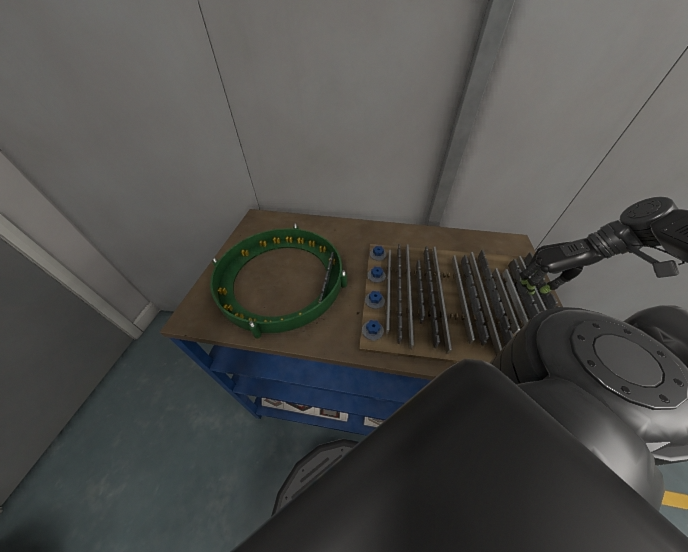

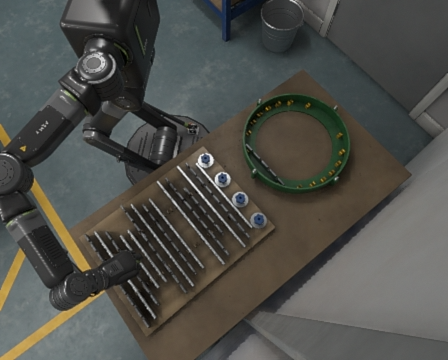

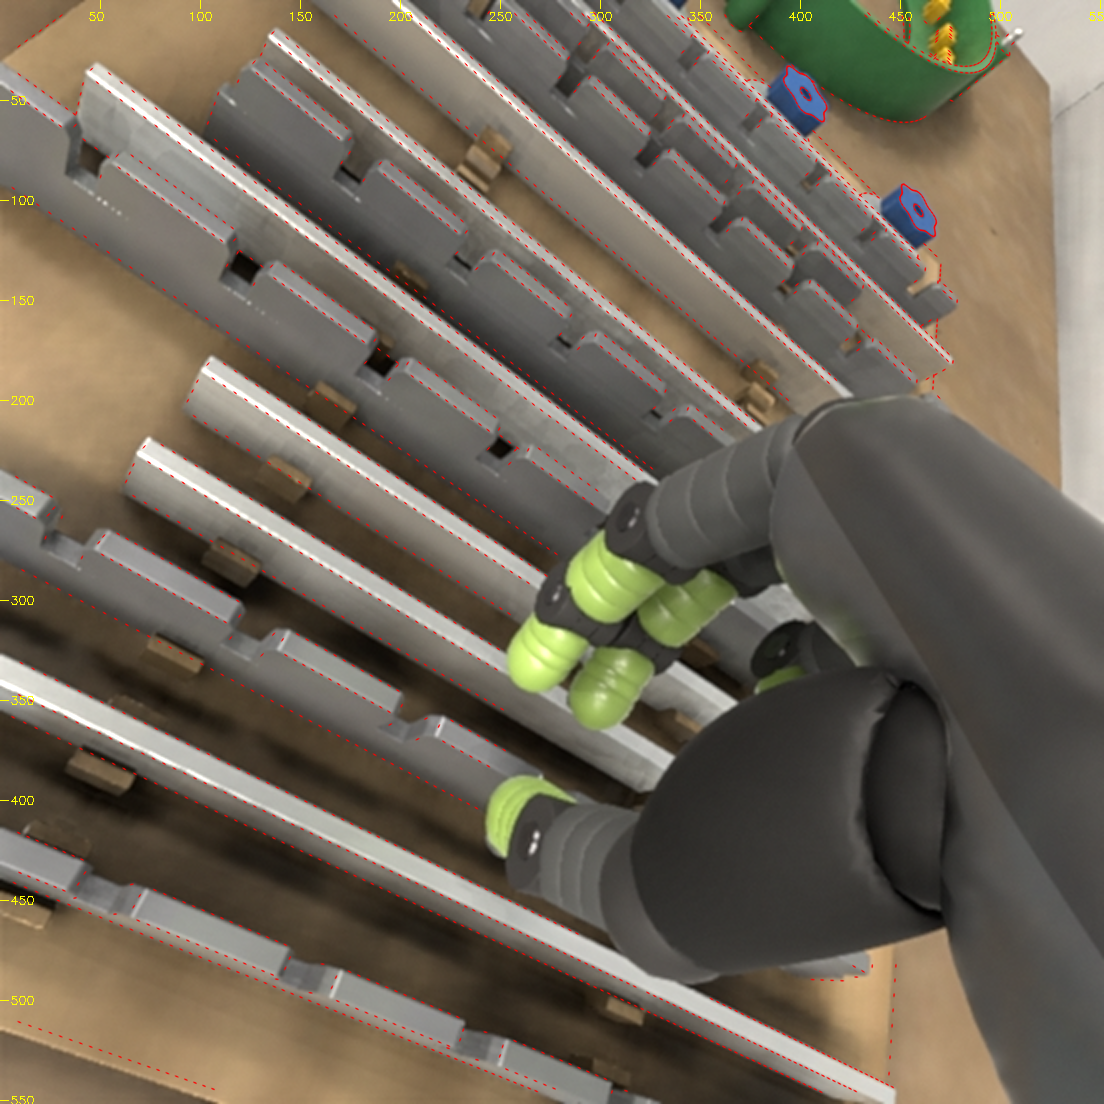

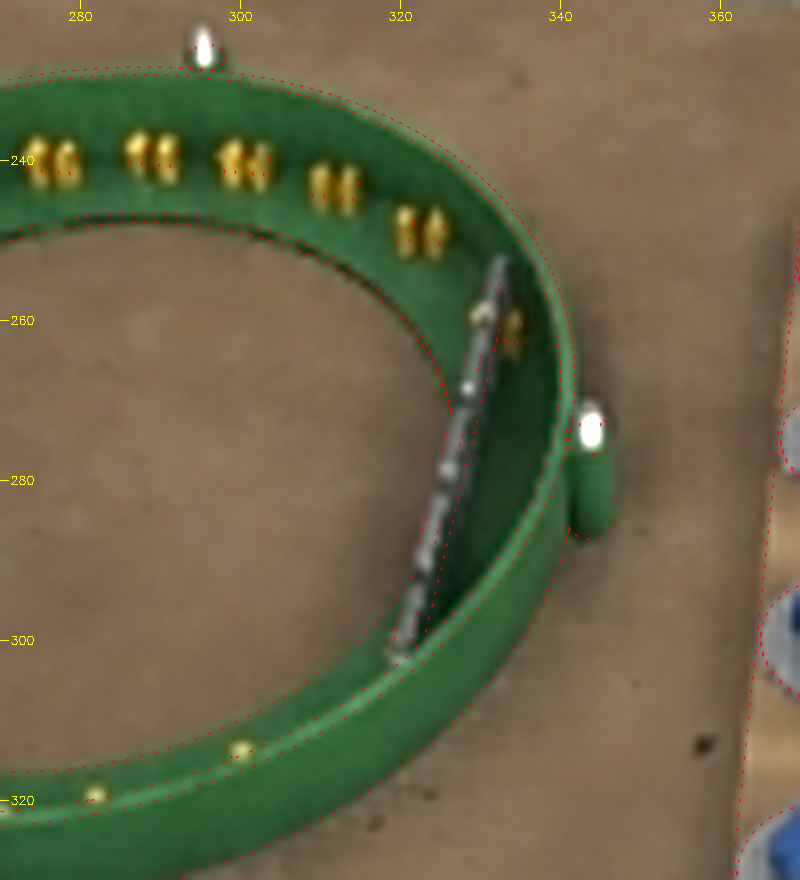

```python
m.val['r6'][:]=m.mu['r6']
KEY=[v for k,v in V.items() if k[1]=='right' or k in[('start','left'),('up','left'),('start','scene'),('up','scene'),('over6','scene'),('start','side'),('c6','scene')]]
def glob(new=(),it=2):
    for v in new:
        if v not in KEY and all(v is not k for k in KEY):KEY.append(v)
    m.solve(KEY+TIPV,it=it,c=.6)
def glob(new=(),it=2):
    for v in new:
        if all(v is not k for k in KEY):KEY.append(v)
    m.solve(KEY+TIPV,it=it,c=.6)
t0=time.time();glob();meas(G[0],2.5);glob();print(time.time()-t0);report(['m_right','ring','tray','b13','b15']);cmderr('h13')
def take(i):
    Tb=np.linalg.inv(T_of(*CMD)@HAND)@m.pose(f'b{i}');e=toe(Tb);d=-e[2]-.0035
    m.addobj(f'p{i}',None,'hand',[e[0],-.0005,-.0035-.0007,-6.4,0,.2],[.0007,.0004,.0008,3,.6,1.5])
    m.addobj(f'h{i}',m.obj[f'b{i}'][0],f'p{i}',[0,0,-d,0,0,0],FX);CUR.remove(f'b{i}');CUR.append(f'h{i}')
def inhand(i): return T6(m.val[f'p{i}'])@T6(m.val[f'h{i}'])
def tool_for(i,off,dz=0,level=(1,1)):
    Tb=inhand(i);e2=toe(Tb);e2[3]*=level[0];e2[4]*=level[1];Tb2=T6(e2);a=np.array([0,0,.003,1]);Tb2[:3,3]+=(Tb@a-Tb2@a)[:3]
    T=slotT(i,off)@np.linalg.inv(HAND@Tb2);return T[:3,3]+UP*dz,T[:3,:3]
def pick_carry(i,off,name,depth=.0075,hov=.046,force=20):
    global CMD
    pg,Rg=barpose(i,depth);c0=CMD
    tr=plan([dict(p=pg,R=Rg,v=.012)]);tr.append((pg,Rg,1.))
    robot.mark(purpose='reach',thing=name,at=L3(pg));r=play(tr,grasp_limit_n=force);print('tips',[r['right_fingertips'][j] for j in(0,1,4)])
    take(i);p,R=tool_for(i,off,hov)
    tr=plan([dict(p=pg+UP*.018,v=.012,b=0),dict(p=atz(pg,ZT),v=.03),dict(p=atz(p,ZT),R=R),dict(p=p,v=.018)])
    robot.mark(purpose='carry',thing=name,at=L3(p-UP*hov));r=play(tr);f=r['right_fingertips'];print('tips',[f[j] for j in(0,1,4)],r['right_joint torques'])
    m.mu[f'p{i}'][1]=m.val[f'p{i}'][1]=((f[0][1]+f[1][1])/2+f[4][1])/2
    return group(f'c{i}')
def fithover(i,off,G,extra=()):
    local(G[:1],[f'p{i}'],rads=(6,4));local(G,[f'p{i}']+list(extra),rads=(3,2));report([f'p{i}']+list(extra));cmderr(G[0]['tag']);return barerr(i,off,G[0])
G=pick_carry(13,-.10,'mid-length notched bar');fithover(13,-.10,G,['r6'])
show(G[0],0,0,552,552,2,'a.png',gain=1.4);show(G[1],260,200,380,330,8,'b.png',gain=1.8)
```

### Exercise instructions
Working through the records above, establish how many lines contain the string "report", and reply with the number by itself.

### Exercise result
2